Harriet Beecher Stowe is a complex historical figure, a white woman who wrote Uncle Tom’s Cabin, an 1852 novel that both galvanized anti-slavery forces and perpetuated racist stereotypes about Black people. She’s a surprisingly contemporary example of how social justice is advanced by flawed human beings operating in imperfect circumstances.

Briann Greenfield

When the pandemic hit in March, the Harriet Beecher Stowe Center found itself in terribly imperfect circumstances.  We faced many hard decisions, but we never wavered on our commitment to support our staff’s right to unionize. Our senior staff and our board are pro-union people, and by March, we had already begun the constructive process of negotiations with the bargaining unit.

The decisions we faced were identical to those faced by museums large and small all over the country: if and how to remain open; how to keep executing our mission; how to keep our staffs and patrons safe; how to keep our collections accessible yet protected; and how to steward resources wisely.

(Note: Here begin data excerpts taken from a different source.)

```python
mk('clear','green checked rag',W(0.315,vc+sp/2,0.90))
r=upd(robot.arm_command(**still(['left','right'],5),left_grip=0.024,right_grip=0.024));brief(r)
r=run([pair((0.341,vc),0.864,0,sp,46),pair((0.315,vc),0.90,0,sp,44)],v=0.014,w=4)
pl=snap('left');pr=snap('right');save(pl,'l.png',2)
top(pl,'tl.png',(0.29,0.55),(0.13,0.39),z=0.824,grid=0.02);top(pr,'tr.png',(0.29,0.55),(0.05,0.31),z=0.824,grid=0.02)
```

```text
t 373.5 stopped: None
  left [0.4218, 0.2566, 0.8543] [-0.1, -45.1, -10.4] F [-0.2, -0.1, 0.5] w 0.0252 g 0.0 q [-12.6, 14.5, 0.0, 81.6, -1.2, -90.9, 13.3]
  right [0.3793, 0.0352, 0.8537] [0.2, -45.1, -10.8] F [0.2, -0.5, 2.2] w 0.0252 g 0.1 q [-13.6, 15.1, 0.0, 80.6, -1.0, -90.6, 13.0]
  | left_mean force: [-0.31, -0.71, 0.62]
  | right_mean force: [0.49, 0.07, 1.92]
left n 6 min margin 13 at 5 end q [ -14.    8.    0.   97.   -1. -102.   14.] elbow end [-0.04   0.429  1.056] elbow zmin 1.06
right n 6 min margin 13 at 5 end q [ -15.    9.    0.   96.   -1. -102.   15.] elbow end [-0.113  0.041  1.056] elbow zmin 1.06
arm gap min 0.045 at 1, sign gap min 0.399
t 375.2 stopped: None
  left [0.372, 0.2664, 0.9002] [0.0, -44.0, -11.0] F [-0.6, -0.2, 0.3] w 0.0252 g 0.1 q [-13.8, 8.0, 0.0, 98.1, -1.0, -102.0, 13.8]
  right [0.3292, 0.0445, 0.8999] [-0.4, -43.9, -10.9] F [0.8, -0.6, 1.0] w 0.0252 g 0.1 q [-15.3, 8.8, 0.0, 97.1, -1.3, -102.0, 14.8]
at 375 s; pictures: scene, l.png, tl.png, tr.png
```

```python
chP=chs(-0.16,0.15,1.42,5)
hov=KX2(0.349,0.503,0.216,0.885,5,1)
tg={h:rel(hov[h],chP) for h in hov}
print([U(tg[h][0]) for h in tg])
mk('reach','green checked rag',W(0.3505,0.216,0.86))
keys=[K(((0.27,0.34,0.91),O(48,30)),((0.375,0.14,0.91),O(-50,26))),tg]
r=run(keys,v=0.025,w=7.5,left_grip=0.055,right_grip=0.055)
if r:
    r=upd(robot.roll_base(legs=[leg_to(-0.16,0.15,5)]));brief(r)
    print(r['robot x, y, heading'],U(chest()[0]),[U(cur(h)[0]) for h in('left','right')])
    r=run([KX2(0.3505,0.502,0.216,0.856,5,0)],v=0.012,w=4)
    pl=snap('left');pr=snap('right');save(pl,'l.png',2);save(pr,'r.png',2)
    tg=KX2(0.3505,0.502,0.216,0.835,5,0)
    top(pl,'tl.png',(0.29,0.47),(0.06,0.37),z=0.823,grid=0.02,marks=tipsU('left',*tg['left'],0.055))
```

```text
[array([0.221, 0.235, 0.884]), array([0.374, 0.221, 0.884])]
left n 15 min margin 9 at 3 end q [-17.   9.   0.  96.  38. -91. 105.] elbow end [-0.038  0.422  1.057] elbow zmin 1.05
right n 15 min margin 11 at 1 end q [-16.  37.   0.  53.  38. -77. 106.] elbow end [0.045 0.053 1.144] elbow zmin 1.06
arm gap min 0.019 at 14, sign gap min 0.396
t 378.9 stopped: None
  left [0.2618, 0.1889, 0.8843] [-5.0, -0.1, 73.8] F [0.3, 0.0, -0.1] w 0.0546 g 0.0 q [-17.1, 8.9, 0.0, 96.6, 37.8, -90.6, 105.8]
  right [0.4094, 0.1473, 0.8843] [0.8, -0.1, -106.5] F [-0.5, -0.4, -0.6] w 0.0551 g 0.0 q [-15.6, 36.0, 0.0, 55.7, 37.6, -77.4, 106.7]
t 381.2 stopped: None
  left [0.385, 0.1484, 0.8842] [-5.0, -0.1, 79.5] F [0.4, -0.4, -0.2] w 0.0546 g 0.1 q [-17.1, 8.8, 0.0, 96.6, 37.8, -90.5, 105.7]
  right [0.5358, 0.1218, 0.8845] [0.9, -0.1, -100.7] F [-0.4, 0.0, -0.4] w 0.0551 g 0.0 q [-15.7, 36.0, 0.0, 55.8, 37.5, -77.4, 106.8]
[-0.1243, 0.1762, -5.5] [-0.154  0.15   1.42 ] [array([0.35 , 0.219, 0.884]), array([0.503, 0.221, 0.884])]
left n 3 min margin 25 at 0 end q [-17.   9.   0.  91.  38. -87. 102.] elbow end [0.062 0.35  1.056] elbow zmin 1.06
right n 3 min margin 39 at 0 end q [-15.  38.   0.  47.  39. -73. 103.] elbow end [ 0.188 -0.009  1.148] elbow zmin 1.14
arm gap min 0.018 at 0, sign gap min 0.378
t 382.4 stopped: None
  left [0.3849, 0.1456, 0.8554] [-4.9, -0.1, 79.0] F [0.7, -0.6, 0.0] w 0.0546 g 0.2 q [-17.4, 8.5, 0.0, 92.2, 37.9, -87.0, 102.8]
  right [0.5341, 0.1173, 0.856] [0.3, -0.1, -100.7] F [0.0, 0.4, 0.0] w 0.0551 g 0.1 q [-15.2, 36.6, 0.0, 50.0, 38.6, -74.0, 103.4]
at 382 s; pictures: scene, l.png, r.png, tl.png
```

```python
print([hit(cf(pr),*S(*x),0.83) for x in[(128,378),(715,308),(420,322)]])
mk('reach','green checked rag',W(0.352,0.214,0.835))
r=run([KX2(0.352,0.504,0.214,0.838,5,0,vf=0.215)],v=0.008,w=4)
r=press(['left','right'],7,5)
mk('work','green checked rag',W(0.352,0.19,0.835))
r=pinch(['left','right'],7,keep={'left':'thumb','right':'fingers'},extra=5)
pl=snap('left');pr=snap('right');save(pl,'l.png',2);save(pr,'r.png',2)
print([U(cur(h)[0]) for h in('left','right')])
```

Our situation was complicated by the fact that we are a “house museum,” which is exactly what it sounds like. Our venue is a historical house, a place built in 1871, defined by very small interior spaces. Though we serve as a research center for scholars and put on events and discussion programs, our principle method of education is giving house tours, prominently to school groups.

Not only was it impossible to continue tours, but the closure of the Harriet Beecher Stowe home was dictated by public health mandates. In March, we made the difficult decision to temporarily lay off our part-time Museum Associates who provide house tours and school programs —hoping as everyone did at the time— that the disruption would be short.  At this point, we hope to re-open for limited tours in January and we have already invited the union to speak to us about our staff’s return.

In the meantime, like in so many cultural institutions, our professional museum staff continue to provide history education in creative new ways.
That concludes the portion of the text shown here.